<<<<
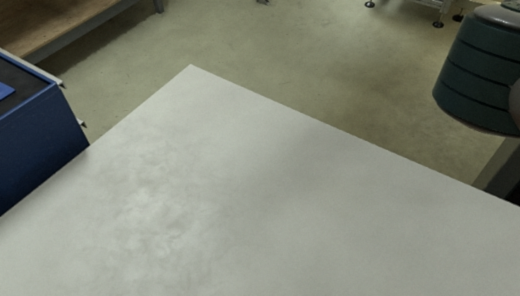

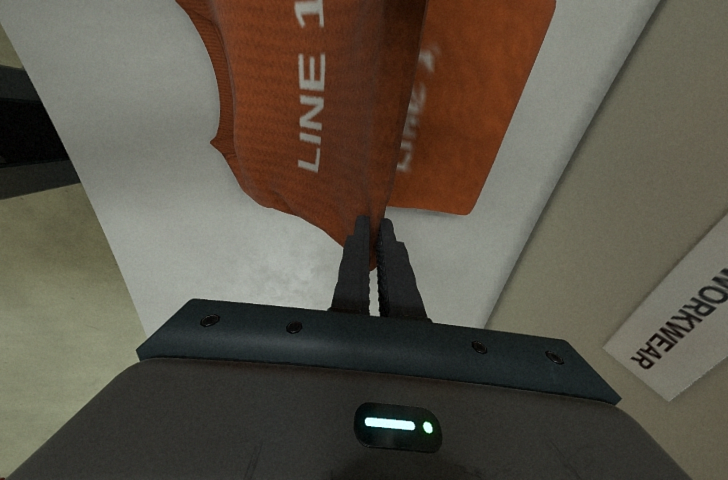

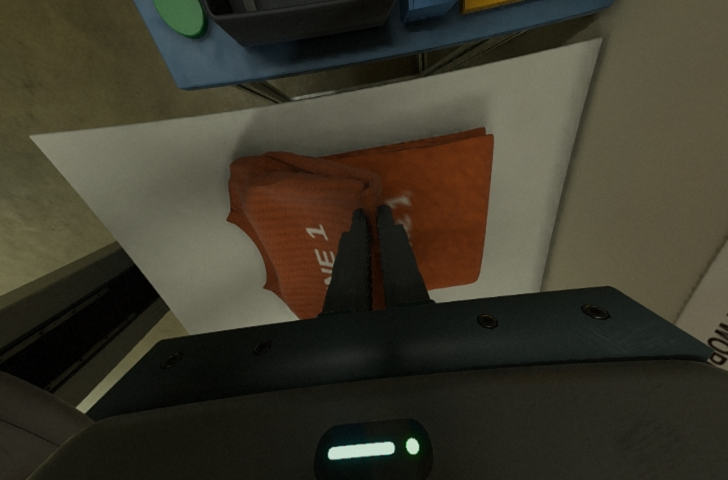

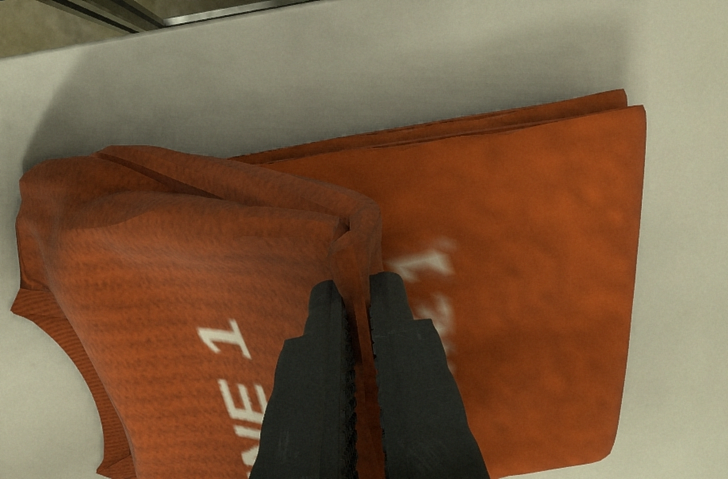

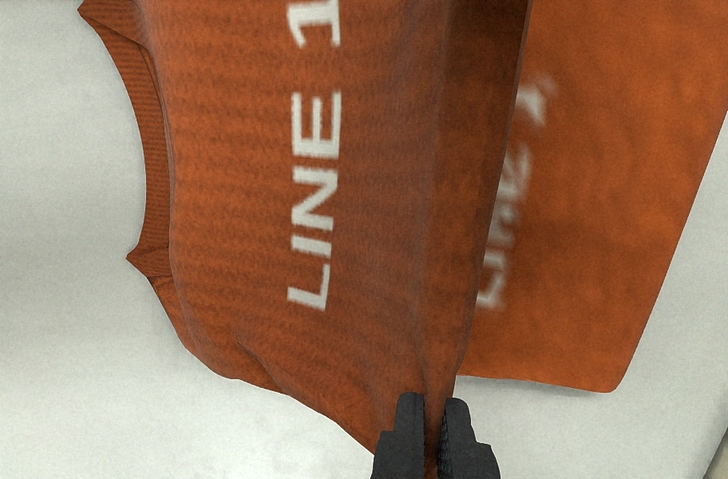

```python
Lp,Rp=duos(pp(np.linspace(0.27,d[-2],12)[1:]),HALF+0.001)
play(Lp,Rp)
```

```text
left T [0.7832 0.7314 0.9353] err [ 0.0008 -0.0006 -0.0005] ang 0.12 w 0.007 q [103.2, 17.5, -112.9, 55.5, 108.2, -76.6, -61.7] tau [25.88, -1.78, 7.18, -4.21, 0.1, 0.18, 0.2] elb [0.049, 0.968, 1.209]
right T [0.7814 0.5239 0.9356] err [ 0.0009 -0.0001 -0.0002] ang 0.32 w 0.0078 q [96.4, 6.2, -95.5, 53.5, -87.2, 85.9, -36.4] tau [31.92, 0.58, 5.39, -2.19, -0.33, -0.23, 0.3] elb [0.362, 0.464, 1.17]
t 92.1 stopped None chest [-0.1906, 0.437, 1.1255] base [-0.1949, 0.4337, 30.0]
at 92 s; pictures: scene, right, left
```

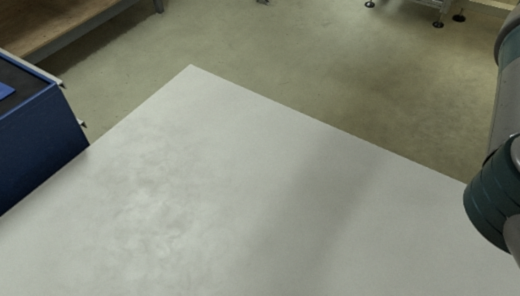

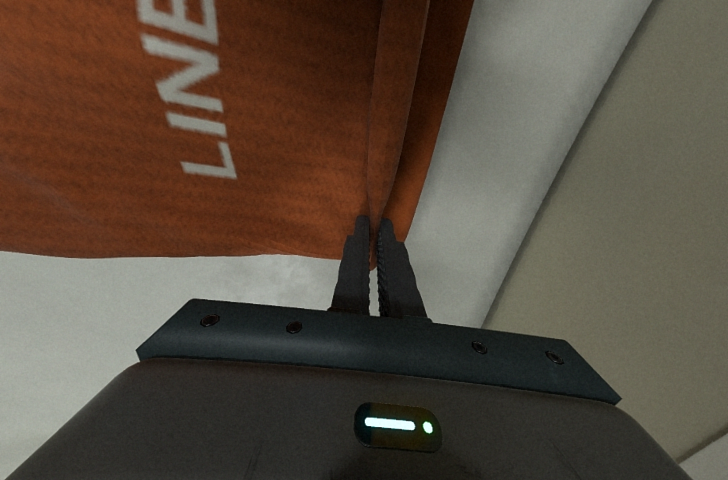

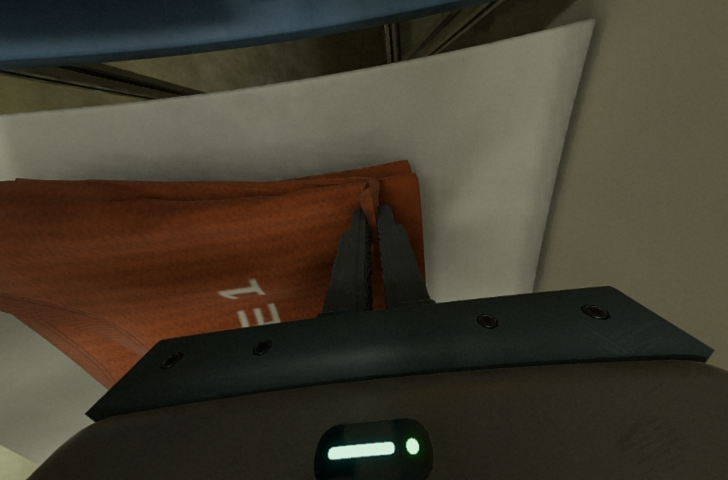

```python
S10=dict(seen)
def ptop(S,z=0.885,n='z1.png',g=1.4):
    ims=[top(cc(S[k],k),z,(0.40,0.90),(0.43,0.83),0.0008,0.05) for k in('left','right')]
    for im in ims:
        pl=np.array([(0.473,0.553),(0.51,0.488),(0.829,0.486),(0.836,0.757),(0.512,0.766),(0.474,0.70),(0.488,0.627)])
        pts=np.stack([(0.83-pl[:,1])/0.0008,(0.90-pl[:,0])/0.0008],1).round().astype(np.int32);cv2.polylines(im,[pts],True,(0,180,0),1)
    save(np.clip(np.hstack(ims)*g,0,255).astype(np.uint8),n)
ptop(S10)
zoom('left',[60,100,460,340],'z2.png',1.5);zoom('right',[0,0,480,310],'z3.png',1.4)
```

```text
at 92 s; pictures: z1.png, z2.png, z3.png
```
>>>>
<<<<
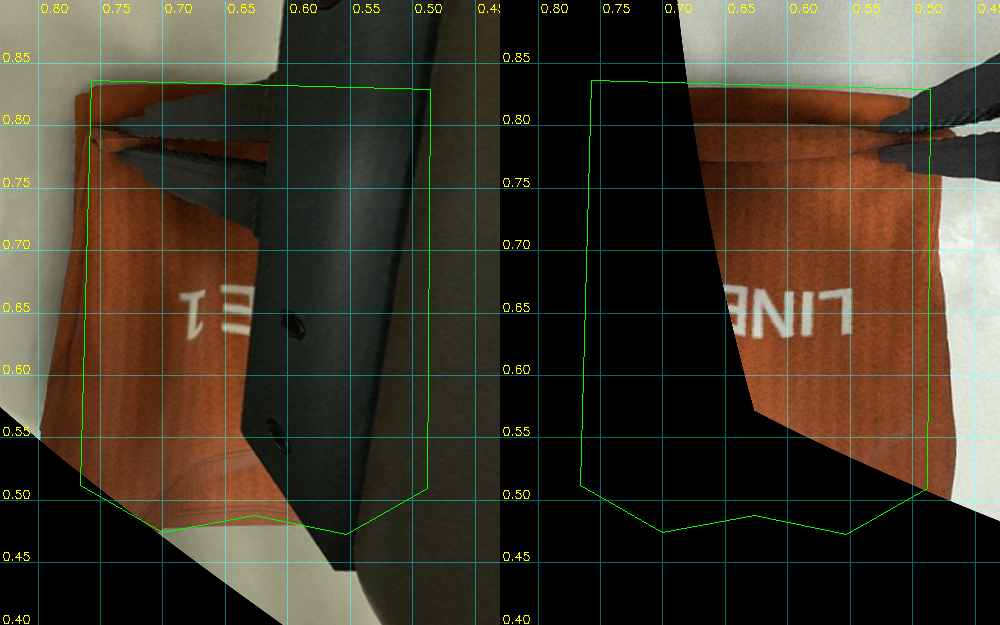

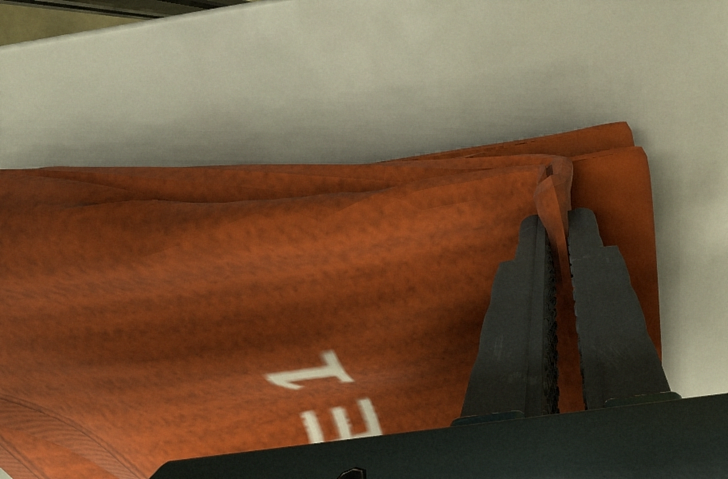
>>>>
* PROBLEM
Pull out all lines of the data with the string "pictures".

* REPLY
at 92 s; pictures: scene, right, left
at 92 s; pictures: z1.png, z2.png, z3.png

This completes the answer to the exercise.